The area still needs to evolve in several topics before inhalable nanocarriers enter clinical trials. Not only the question of performing more realistic in vivo assays is determinant, but also the toxicological assessment plays a defining role. Helpful technologies have been arising, such as 3D printing, which was used on the printing of artificial airways that enabled the study of particle flowability and dose assessment. Lim et al. described this application in the neonate, showing a powerful tool to improve the ethics associated with formulation testing and to provide solutions for children born with respiratory complications [138].

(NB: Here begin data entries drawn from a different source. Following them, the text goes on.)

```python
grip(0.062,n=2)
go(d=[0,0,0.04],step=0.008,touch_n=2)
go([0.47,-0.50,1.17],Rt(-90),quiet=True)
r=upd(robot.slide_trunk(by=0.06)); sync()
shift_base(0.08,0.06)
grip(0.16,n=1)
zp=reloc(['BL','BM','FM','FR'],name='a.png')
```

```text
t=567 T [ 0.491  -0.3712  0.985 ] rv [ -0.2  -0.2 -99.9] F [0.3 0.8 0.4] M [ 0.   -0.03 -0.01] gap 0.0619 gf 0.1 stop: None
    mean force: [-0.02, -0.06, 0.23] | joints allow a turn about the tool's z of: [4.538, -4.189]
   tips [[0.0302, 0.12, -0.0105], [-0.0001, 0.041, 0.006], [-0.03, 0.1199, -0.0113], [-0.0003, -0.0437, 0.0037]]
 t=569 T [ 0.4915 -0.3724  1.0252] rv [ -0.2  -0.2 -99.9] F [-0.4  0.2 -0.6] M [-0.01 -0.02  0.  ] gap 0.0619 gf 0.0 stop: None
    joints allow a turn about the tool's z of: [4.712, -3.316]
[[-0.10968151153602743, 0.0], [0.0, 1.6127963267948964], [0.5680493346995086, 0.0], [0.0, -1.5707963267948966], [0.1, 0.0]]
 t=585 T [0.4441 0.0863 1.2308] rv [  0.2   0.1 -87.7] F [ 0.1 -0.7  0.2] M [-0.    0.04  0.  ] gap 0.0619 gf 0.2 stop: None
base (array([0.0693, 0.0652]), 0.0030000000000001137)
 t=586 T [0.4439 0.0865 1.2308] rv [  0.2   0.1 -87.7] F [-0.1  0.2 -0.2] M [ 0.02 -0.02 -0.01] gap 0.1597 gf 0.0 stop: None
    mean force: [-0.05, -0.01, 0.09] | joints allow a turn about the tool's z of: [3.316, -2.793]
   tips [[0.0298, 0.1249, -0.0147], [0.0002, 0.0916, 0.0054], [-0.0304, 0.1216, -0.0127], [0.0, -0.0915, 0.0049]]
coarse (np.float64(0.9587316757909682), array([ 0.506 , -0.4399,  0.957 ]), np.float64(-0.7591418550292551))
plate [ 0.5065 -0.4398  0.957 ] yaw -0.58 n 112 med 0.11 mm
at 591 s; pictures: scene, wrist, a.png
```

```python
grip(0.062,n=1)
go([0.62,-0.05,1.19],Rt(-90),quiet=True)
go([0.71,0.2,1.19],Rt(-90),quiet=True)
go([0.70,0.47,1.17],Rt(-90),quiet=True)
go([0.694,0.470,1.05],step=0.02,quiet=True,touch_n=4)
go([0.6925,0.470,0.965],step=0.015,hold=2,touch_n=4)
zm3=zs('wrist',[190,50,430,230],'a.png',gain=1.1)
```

All in all, this review highlighted an integrative process that considers progress made at the level of basic science, which clarifies pathophysiological aspects of each clinical condition, and the development of tools and strategies to reach the pharmacological targets. Many works were described with inhalable nanocarriers that have displayed potential, even with the existing limitations. All the issues, however, point to a common objective of providing the knowledge to enable the engineering of nanocarriers that will promote improved lung therapeutics.